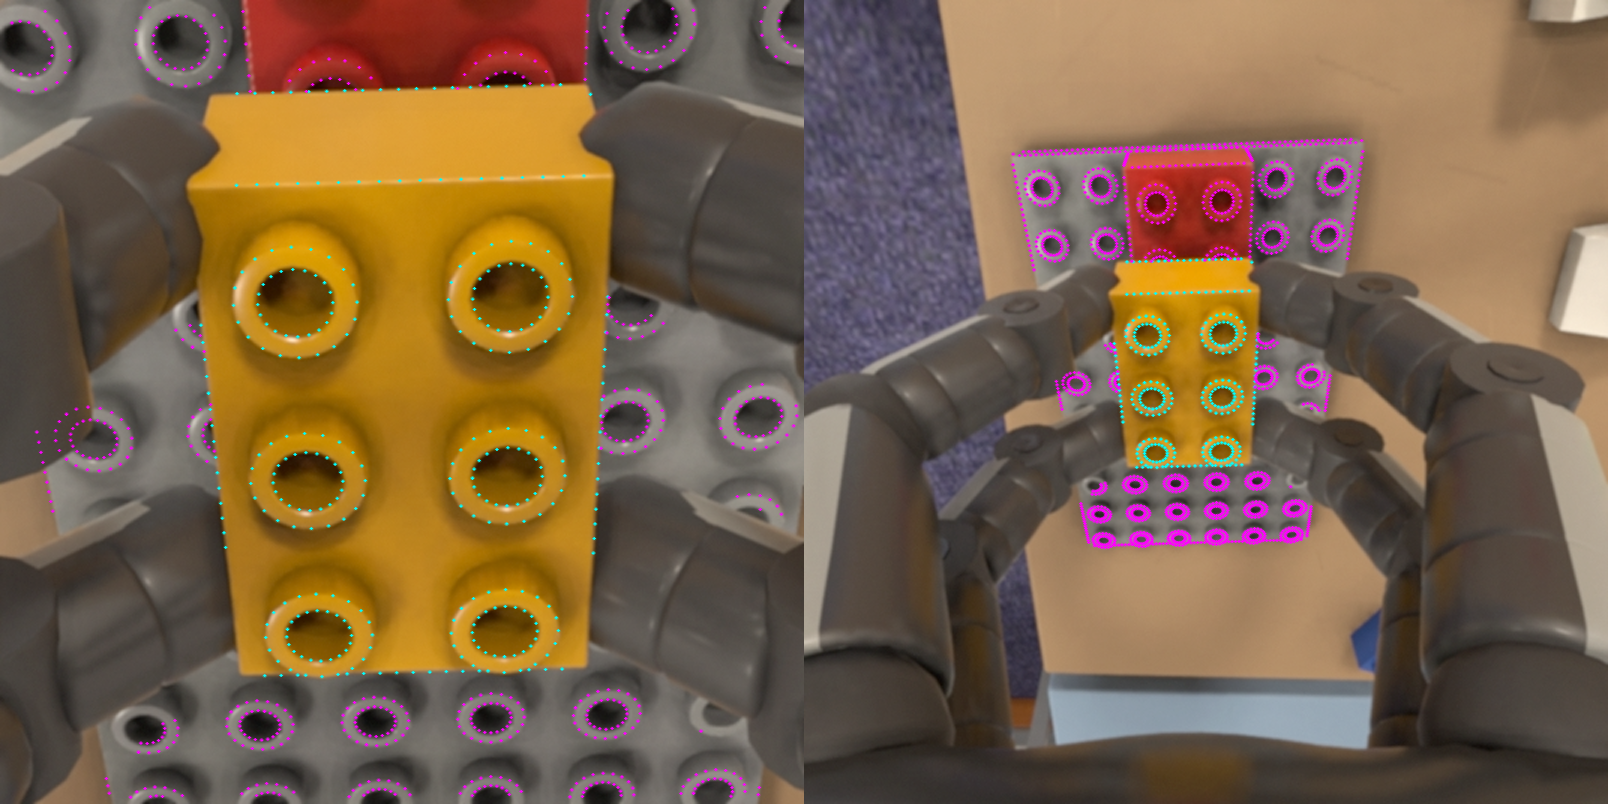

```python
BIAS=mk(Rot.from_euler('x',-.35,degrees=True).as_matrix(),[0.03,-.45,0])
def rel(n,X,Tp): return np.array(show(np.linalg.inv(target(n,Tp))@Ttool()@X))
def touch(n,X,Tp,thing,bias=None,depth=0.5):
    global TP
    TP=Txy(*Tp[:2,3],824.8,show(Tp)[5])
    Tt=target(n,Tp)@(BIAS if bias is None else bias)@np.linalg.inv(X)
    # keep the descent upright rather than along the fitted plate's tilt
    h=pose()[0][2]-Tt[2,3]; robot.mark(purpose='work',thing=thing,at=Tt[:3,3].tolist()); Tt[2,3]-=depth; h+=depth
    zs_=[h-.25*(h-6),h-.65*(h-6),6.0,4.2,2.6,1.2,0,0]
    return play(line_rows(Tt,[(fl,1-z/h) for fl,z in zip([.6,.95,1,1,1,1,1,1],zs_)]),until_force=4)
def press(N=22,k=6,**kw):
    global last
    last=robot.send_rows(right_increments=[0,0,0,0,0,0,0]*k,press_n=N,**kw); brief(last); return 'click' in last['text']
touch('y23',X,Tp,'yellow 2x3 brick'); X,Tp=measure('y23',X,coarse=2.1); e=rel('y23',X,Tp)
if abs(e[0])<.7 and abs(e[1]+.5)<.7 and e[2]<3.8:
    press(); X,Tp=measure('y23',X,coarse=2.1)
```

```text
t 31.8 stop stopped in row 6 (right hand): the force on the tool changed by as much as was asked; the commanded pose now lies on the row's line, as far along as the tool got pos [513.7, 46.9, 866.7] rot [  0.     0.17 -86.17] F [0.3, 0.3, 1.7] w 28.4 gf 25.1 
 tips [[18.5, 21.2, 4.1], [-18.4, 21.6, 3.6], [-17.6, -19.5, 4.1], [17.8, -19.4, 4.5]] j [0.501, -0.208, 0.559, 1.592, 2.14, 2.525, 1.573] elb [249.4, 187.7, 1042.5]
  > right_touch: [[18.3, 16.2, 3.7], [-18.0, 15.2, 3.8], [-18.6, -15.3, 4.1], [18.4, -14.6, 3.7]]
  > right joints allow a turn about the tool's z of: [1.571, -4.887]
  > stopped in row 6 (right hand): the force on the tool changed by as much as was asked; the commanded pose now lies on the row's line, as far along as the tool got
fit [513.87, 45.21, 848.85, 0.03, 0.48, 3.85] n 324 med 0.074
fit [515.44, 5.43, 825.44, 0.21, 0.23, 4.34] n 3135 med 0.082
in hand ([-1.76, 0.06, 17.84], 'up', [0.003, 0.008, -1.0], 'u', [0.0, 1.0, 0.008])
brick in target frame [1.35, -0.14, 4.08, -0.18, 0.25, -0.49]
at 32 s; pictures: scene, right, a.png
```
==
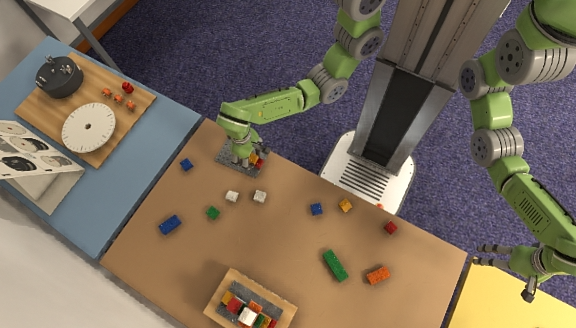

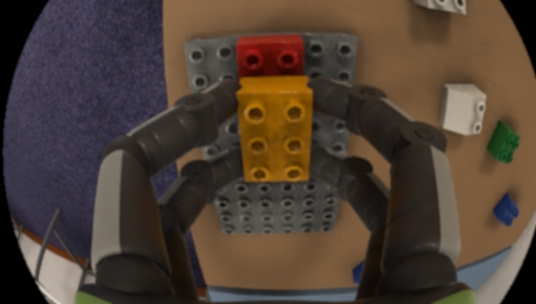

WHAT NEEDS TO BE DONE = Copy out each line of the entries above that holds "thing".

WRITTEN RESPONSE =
def touch(n,X,Tp,thing,bias=None,depth=0.5):
    h=pose()[0][2]-Tt[2,3]; robot.mark(purpose='work',thing=thing,at=Tt[:3,3].tolist()); Tt[2,3]-=depth; h+=depth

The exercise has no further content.